Rogers Launches Voluntary Employee Exit Packages After Shaw Merger

Rogers has launched a voluntary employee exit package, a move that comes after taking over Shaw in a $20 billion deal from earlier this spring.

According to a memo sent to employees today, Rogers CEO Tony Staffieri said, “I know the decision to participate in this program is a significant one. We will do everything we can to provide you with the information you need to help you make a thoughtful decision,” reported The Globe and Mail on Tuesday.

Further along, Staffieri indicated that despite the company’s current efforts to consolidate roles, they remain focused on growth and job creation. “We’re a growth company, and we remain committed to creating thousands of jobs over the next few years as we invest in our customers, communities and country,” said the Rogers CEO.

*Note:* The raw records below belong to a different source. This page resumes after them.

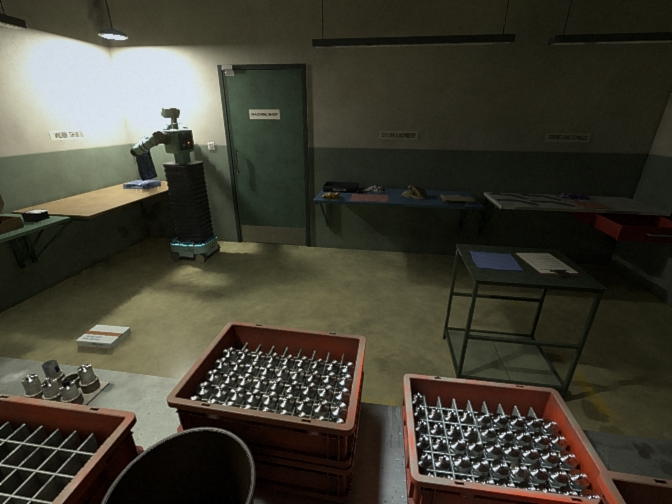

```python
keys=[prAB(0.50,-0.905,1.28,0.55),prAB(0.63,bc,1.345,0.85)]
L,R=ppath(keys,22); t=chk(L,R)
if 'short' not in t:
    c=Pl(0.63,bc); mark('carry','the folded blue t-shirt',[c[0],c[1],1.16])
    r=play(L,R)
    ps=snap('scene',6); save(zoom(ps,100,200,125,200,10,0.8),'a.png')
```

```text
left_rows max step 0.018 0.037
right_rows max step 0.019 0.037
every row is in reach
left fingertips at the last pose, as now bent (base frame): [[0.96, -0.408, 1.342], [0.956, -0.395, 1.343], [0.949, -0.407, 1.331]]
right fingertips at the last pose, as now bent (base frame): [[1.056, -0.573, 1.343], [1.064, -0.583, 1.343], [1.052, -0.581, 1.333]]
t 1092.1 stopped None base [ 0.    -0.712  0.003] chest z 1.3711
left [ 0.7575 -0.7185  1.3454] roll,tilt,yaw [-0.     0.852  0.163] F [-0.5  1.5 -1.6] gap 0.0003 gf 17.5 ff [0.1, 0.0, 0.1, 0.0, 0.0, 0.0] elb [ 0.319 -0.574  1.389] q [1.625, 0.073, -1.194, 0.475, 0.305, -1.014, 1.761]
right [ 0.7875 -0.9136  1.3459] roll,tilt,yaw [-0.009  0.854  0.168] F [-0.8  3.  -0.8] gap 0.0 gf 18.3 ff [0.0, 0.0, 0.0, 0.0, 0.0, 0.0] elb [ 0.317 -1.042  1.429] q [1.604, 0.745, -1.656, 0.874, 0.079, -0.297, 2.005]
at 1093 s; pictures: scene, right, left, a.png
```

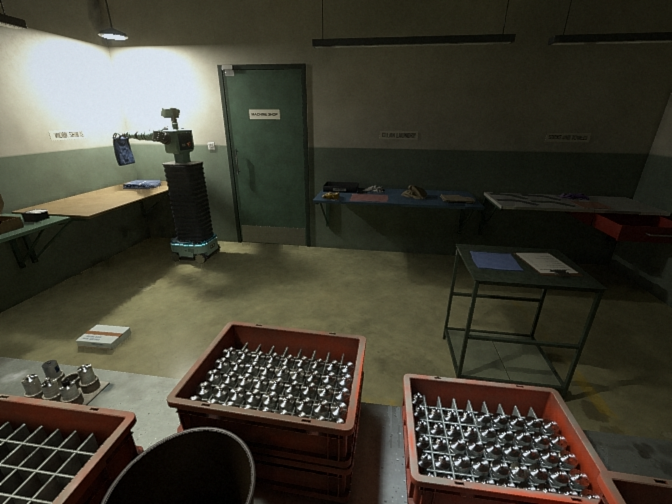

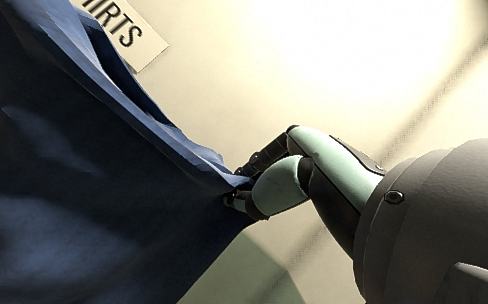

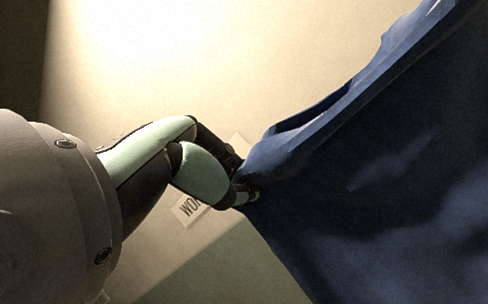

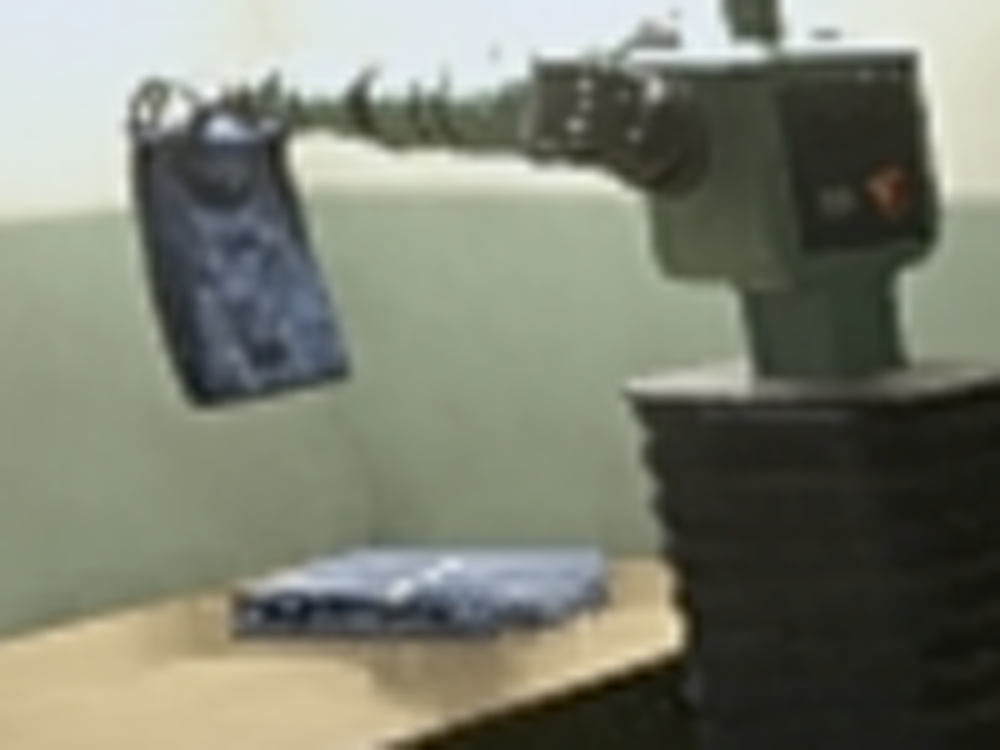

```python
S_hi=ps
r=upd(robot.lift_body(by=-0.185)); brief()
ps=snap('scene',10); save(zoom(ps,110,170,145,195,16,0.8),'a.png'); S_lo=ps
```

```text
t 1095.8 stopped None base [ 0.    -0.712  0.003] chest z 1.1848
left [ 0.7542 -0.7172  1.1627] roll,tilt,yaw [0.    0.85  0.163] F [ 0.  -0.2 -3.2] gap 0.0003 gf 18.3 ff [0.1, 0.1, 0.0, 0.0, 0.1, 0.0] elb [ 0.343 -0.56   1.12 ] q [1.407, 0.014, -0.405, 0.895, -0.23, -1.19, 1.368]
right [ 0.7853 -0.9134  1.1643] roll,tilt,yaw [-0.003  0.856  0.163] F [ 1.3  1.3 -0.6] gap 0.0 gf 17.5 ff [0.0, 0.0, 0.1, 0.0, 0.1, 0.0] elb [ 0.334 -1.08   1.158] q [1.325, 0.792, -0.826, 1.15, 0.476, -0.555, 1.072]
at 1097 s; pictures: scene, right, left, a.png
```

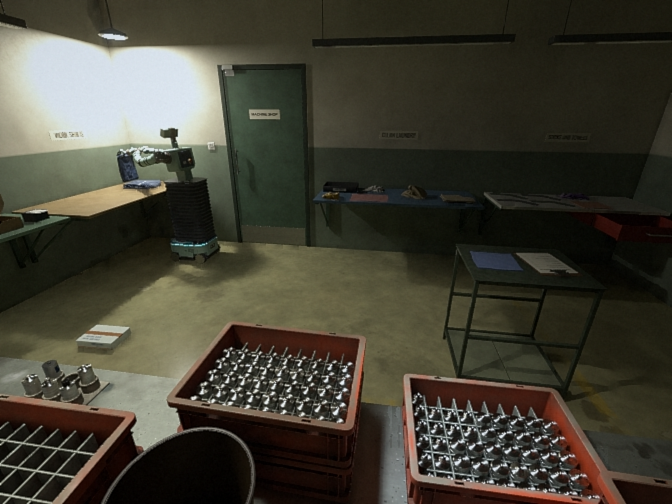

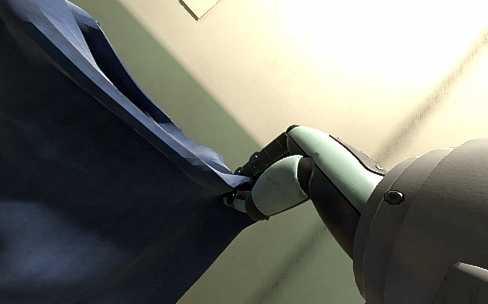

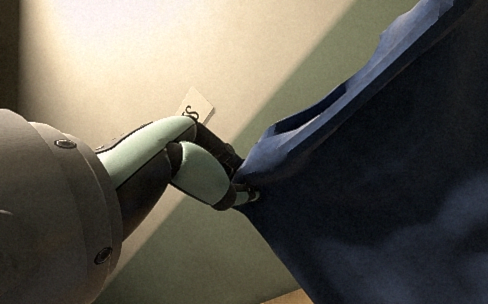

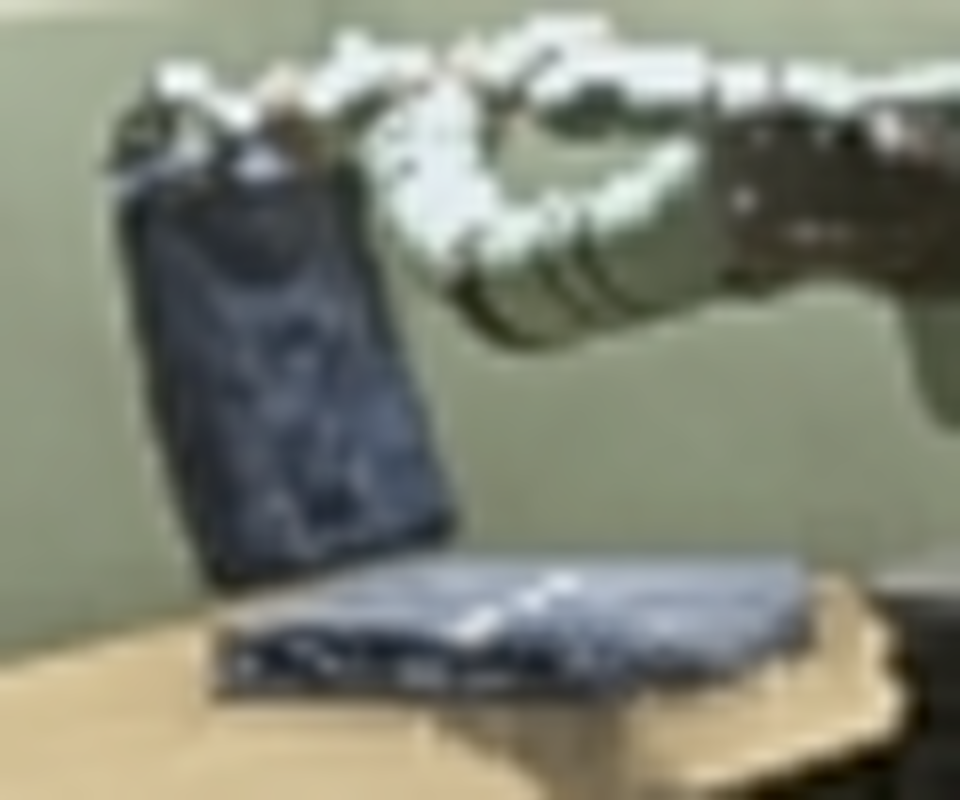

Most corporate and line-of-business employees up to the senior director level are eligible for the voluntary departure program, said the memo.

While detailing the future steps of the company, Staffieri emphasized that the company would continue to recruit to support network development and customer service needs.

In late June, Rogers confirmed job cuts after merging with Shaw. Despite employees being cut, Rogers said it has hired over 2,000 people in the past three months. The company has also relocated hundreds of Shaw customer-service jobs from Central America to British Columbia, Alberta, and Manitoba. As of July 1, Rogers said that all customer-service employees are now based in Canada.

Update July 4: Corrected to mention the memo was sent out on Tuesday, not last week.